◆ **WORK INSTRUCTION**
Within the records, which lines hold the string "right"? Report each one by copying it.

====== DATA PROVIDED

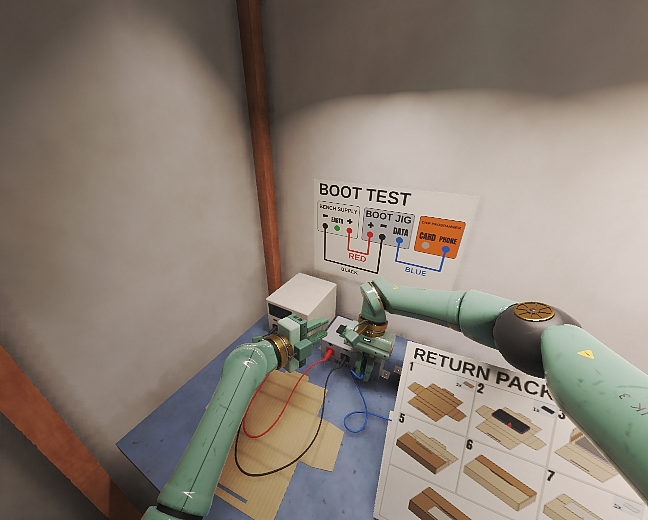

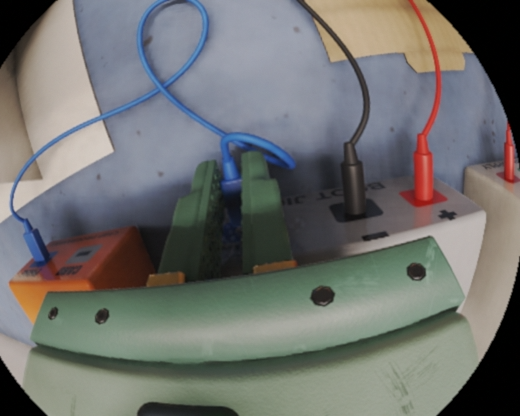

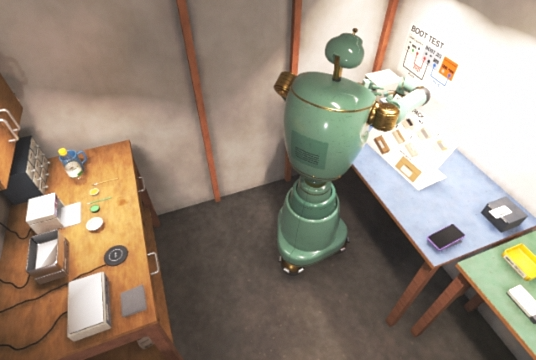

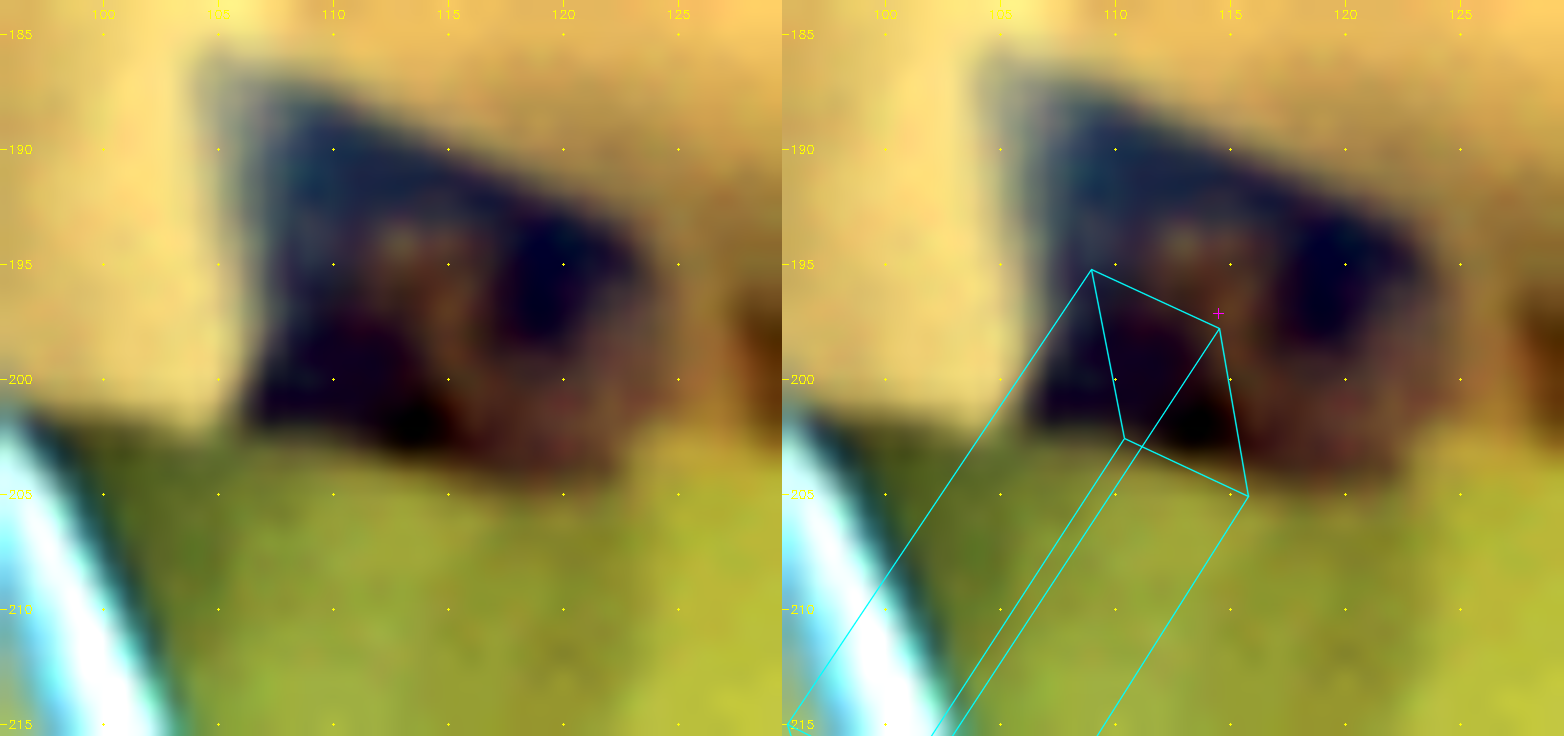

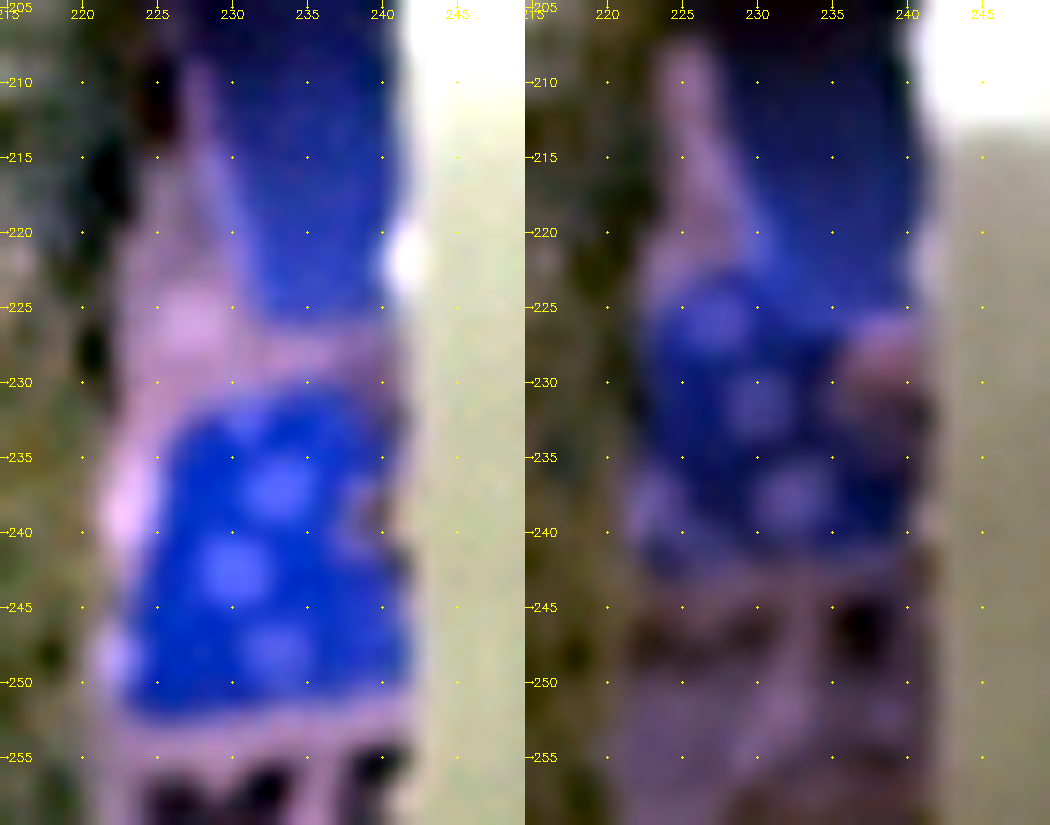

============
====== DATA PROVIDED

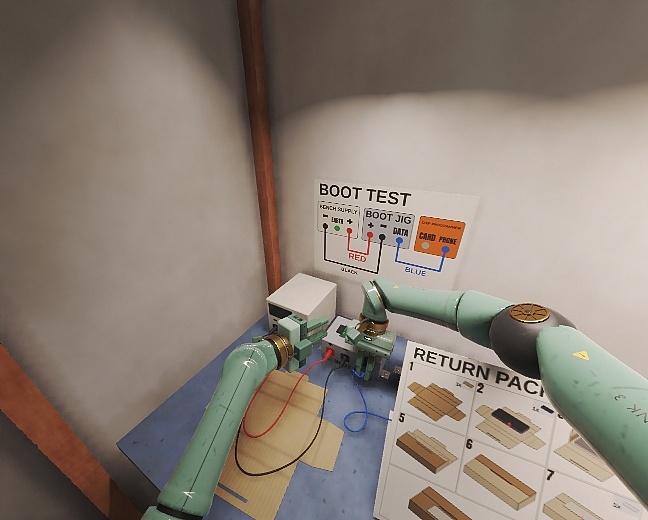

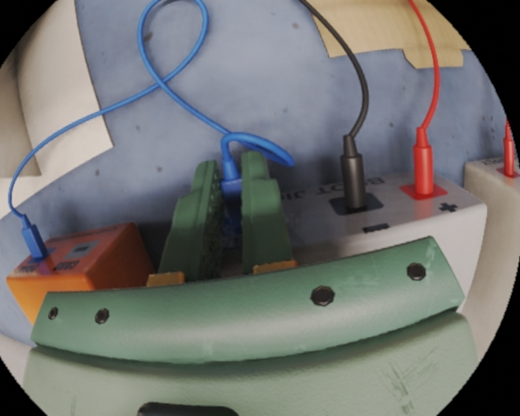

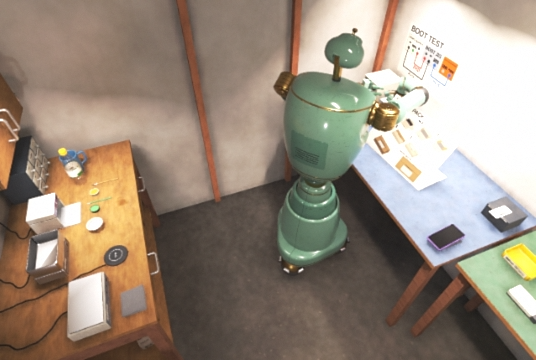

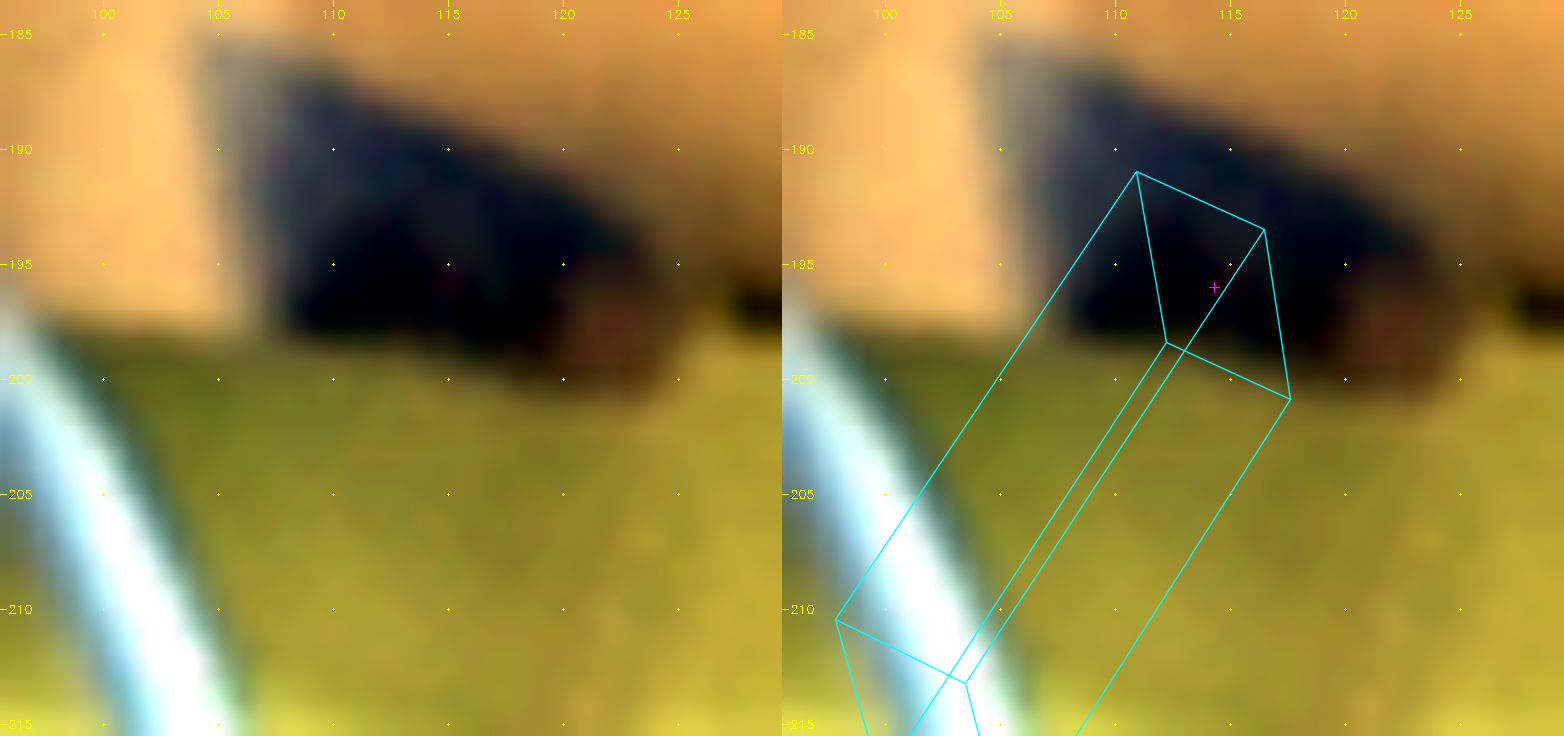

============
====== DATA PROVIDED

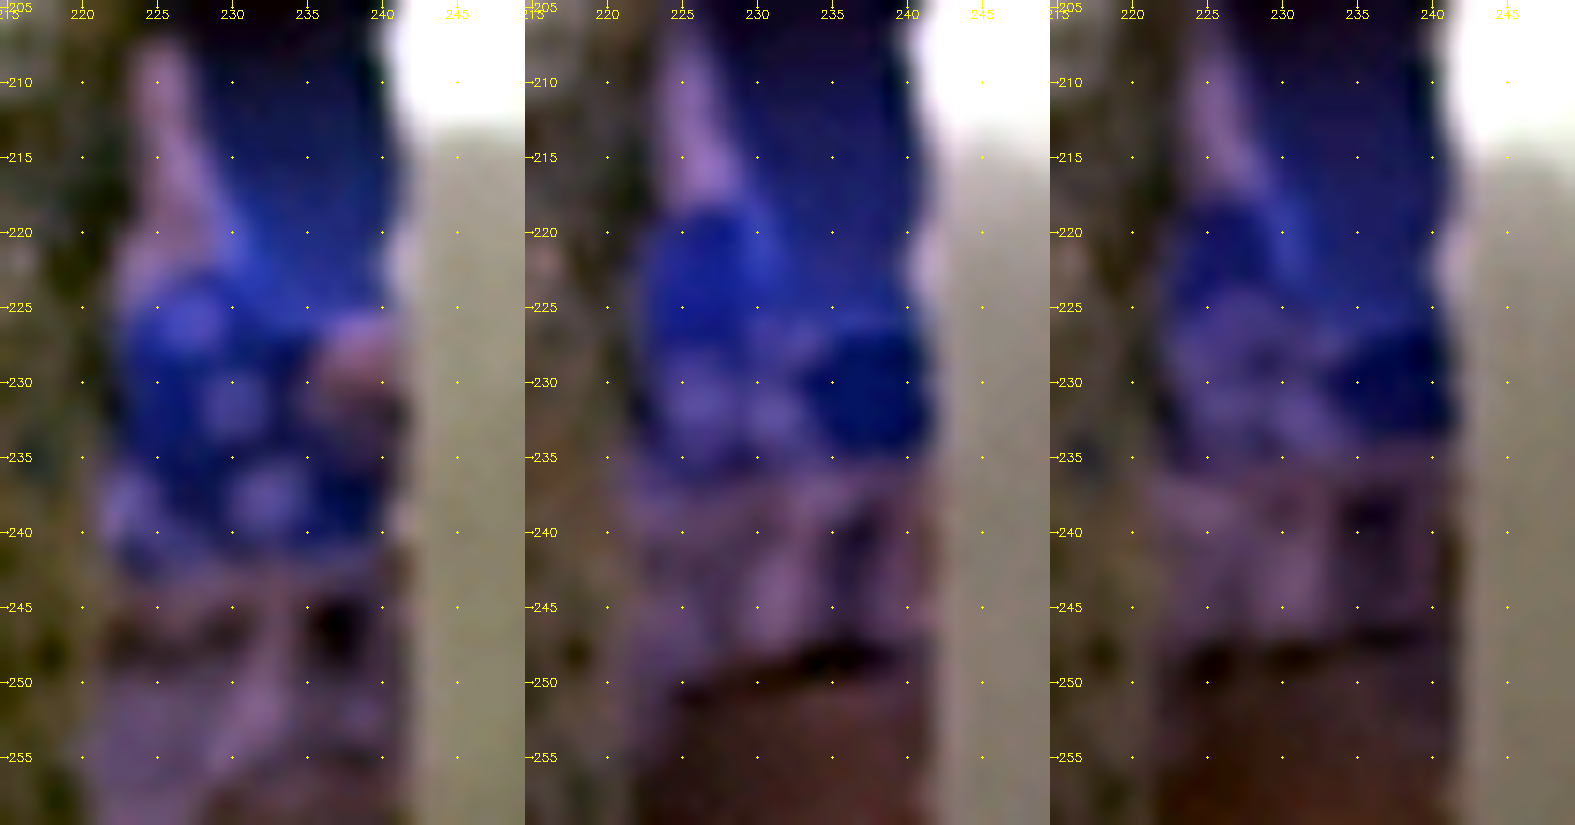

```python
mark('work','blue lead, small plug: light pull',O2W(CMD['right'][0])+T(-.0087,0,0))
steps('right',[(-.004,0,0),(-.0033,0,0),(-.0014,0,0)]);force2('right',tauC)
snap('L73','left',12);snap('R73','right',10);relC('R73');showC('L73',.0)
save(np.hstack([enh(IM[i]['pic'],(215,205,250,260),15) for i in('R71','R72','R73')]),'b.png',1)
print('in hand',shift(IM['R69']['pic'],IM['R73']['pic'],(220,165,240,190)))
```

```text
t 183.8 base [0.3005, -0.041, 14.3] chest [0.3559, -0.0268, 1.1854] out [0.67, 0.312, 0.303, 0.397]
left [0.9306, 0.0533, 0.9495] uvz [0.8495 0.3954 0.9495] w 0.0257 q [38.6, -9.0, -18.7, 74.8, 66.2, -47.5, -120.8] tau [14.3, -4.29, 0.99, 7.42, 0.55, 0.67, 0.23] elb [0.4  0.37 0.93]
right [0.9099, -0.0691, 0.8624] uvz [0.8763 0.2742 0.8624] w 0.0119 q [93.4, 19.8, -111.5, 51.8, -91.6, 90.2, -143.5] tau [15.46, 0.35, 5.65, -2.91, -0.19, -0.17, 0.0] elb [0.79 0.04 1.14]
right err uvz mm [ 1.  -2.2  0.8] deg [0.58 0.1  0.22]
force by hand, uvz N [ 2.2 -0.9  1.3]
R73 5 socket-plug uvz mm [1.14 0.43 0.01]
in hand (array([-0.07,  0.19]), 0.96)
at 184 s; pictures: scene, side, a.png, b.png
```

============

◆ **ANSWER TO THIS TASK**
mark('work','blue lead, small plug: light pull',O2W(CMD['right'][0])+T(-.0087,0,0))
steps('right',[(-.004,0,0),(-.0033,0,0),(-.0014,0,0)]);force2('right',tauC)
snap('L73','left',12);snap('R73','right',10);relC('R73');showC('L73',.0)
right [0.9099, -0.0691, 0.8624] uvz [0.8763 0.2742 0.8624] w 0.0119 q [93.4, 19.8, -111.5, 51.8, -91.6, 90.2, -143.5] tau [15.46, 0.35, 5.65, -2.91, -0.19, -0.17, 0.0] elb [0.79 0.04 1.14]
right err uvz mm [ 1.  -2.2  0.8] deg [0.58 0.1  0.22]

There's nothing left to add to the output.